Image Credit: Daniel Farrell. |
Is consuming alcohol good for you or bad for you? The research often seems contradictory. Drinking is linked to health benefits one day and ghastly diseases the next. Amount of alcohol consumed seems to be one predictor of relative help or harm, but how much is too much? For example, is 14 drinks per week a lot or a little? Before you answer that question, you may want to ask about when (and how often) those drinks are being drunk, as patterns of drinking may play as large a role in determining how alcohol affects health as the actual amount consumed. To better understand the relationship between drinking and cardiovascular disease, University of Rochester scientists recently spent a month sousing up mice and found that different drinking schedules yielded very different health impacts.*
The advantage of working with mice is that, unlike human subjects who tend to choose when and how much to drink, alcohol consumption of experimental rodents is determined solely by their lab-coated bartenders. The mice were thus divided into three groups. A “daily-moderate” group received the mousey equivalent of two drinks per day seven days a week, while a “weekend-binge” group were instead assigned seven rodent-sized cocktails in a sitting, but on only two days each week.† A control group of teetotalling mice received a non-alcoholic cornstarch mixture (in order to match the caloric intake of the boozers). Additionally, all three groups were subjected to an “atherogenic diet” a high calorie, high fat menu designed to induce atherosclerosis – a thickening or “hardening” of the walls of the arteries caused by fatty deposits, which impedes blood flow and potentially leads to heart attacks and strokes. Essentially, they ate like average Americans.
While the daily-moderate mice consumed the same total amount of alcohol per week as the weekend-binge group (and ate the same unhealthy meals), their bodies fared considerably better. Mice in the moderate group actually emerged with healthier blood vessels than those in the non-drinking control group on the same diet, with 40% less build-up of plaque on their arteries. Meanwhile, the binge group had pretty dismal numbers with a 60% increase in arterial plaque build-up compared to the control mice.
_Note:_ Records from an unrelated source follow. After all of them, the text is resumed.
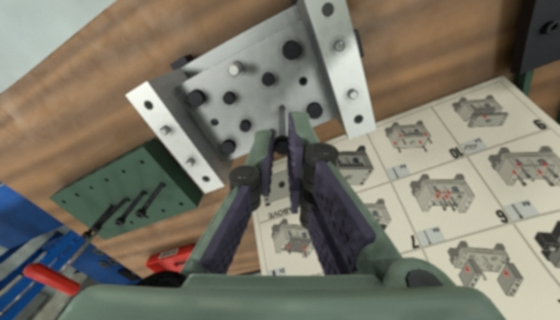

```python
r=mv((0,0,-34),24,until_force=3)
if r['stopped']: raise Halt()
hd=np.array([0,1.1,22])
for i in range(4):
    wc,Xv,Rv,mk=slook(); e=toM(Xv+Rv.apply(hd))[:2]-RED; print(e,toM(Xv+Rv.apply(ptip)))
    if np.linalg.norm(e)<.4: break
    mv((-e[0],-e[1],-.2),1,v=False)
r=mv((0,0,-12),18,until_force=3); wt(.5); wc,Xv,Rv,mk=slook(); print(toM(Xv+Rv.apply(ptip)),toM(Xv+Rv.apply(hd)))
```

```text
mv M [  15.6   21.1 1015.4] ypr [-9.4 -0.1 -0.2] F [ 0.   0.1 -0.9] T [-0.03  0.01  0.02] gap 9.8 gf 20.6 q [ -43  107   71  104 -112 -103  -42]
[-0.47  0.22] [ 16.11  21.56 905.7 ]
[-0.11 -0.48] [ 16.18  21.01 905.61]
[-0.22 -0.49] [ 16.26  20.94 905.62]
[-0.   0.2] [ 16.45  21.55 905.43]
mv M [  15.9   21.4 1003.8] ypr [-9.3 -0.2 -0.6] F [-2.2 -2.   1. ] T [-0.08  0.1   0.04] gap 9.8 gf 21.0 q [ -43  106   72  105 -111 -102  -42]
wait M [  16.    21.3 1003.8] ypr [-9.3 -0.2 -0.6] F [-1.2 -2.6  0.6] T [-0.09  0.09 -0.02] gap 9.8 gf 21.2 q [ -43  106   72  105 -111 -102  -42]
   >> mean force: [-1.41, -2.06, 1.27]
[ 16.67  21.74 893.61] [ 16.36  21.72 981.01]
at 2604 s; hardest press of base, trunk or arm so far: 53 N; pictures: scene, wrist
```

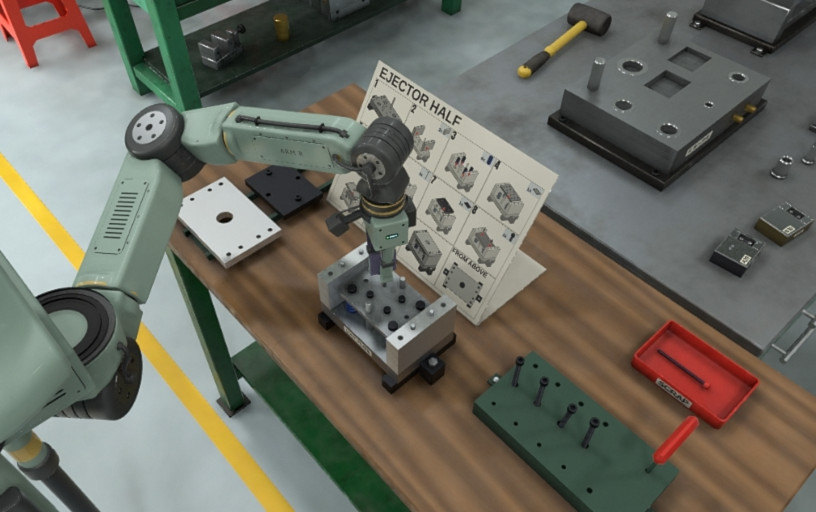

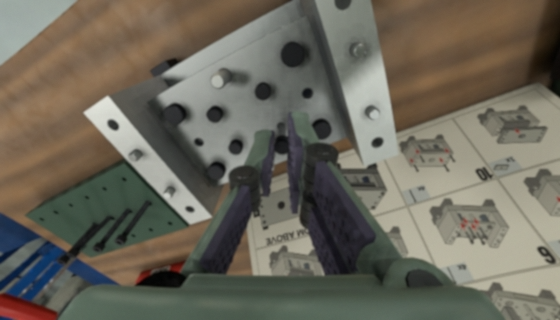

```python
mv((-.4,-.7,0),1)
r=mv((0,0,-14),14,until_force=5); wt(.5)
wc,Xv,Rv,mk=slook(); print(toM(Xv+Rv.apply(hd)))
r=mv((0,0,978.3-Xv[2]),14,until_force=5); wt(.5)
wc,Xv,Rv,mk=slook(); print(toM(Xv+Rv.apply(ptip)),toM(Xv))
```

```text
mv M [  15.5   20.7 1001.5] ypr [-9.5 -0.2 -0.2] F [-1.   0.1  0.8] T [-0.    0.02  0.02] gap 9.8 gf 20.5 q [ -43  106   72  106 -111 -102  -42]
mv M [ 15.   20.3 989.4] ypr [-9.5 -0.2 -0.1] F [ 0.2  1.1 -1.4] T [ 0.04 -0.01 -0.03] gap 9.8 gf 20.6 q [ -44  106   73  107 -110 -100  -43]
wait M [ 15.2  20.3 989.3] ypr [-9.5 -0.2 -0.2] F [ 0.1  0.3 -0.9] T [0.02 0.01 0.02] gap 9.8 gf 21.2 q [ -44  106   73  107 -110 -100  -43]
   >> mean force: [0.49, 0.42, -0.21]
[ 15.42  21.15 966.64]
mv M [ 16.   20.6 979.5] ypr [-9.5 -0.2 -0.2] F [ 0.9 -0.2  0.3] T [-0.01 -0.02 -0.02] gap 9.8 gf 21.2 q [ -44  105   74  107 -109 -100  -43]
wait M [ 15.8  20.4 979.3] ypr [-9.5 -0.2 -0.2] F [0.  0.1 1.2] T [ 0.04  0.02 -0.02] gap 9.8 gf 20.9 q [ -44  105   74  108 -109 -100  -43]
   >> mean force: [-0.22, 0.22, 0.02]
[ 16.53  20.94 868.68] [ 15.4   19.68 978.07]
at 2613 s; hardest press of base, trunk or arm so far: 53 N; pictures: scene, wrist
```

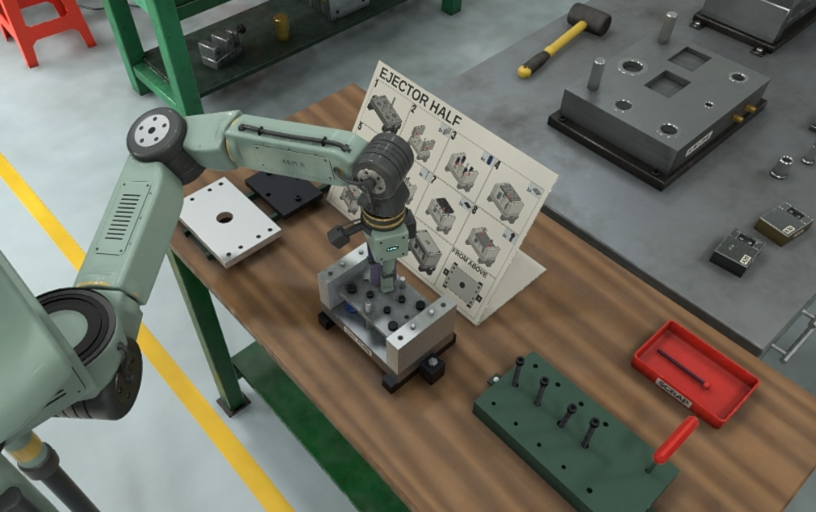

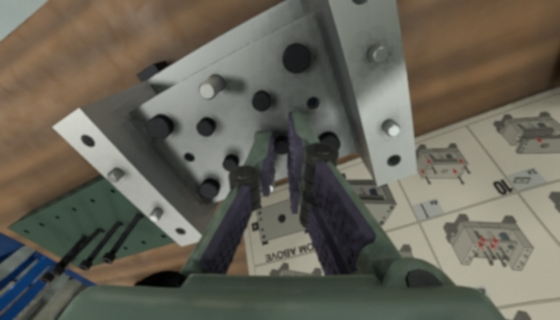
The binge-drinking mice not only sustained more damage to their arteries, they also got the fattest. While all three groups were fed the same junk food diets, changes in body weight varied with different alcohol intake schedules. Over the course of 4 weeks, non-alcoholic control mice increased in mass by about 8.5%, while the moderate-daily-drinking mice only increased by about 5%, a modest improvement. The binge drinkers, however, gained double the weight of the control group and more than triple that of the moderate drinking mice, adding a mighty 17.5% to their initial body weight.
How can the same amount of alcohol protect the cardiovascular health (and figures) of the daily drinkers while doing so much damage to the bingers? While exact mechanisms of action are yet undetermined, part of the difference lies in how the two patterns affect cholesterol in the blood. While both groups of boozing mice experienced an increase in HDL (the “good cholesterol” associated with removing build-up from arterial walls) their drinking regimens produced opposite effects in LDL levels (“bad cholesterol” that can cause build-up). Relative to the control group, the daily-moderate group showed a 40% decrease in LDL while the unfortunate binge group experienced a 20% increase in LDL.
Alcohol metabolism itself differs in moderate versus binge drinking episodes. While much to-do has been made over demon alcohol, its metabolite acetaldehyde is the more damaging molecule. When alcohol is consumed, the body breaks it down so that it can be removed. It’s a two-step process, first to acetaldehyde and then to acetate (a nontoxic chemical similar to vinegar). This is all fine and well except that the supplies needed to do the second step (breaking down nasty acetaldehyde into benign acetate) run out after a few drinks worth of metabolizing. So with binge drinking, acetaldehyde hangs around causing problems until the materials required to deal with it can be replenished.‡
Of course cardiovascular disease isn’t the only health concern out there. This study does not aim to address the overall effect of drinking patterns on all systems in the body. But it’s information worth noting for those who believe that abstaining from alcohol during the week is sufficient to balance out weekend bacchanalian excesses. That and it might be a good idea to lay off the cheese fries.
* The study will be published in a forthcoming issue of the journal Atherosclerosis. If you’re too impatient to wait for it, you can download the accepted manuscript in all its unformatted, un-copyedited majesty.
† The blood alcohol levels attained by moderate vs. binge drinking mice were roughly 0.07% and 0.23% respectively. This placed the moderate daily drinkers at a level where they could still legally drive in most U.S. states….if they weren’t mice, that is.
‡ Lingering acetaldehyde is also a major contributor to hangovers.
‡ Lingering acetaldehyde is also a major contributor to hangovers.